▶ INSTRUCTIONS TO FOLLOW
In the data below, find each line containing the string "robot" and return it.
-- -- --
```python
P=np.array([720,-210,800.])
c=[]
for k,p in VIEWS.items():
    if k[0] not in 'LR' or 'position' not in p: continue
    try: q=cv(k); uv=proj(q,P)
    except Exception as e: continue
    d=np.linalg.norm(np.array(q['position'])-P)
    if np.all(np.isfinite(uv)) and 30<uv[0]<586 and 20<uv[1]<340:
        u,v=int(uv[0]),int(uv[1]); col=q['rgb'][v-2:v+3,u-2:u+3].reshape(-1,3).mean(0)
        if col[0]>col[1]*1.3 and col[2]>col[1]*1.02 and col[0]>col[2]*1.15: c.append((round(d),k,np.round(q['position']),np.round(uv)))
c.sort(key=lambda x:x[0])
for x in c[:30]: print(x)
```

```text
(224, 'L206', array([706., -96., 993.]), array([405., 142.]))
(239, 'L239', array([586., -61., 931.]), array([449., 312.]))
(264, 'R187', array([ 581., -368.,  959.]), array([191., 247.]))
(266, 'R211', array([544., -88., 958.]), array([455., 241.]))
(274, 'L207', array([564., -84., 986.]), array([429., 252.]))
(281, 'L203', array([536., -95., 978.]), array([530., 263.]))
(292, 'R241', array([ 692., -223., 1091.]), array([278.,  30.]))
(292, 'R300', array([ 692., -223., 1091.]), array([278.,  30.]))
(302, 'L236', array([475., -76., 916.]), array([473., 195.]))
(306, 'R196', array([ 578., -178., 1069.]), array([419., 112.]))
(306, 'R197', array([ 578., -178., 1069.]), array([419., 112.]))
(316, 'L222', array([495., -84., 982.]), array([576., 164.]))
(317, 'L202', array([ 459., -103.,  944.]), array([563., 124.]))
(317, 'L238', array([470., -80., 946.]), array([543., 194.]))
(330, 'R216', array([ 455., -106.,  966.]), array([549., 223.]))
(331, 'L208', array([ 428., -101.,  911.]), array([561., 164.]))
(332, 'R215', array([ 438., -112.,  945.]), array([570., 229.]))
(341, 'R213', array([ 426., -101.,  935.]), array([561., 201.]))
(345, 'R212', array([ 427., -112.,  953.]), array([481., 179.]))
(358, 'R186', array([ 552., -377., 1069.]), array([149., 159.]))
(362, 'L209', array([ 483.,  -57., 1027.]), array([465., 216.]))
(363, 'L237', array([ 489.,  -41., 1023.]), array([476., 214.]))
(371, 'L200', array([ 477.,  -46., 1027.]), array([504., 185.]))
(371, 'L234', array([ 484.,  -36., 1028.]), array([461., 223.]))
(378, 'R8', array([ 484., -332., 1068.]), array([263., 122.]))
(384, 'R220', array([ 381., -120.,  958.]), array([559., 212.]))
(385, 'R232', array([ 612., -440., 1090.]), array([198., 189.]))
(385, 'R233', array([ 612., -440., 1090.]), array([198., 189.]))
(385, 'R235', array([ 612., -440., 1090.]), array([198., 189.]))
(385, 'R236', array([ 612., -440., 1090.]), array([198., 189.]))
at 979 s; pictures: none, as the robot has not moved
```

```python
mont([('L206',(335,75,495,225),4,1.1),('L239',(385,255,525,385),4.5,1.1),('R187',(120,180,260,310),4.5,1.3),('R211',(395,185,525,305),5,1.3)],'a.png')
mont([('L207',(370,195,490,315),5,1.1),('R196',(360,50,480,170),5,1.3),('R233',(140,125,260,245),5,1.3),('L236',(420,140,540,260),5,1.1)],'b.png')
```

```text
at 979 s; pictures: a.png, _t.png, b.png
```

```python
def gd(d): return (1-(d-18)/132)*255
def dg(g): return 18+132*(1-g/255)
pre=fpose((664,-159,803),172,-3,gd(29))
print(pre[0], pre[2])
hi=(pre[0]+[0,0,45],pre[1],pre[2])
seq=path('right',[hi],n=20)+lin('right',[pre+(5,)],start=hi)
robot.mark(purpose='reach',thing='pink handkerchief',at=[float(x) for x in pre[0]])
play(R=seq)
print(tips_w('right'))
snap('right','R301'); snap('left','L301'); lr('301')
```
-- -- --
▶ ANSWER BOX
at 979 s; pictures: none, as the robot has not moved
robot.mark(purpose='reach',thing='pink handkerchief',at=[float(x) for x in pre[0]])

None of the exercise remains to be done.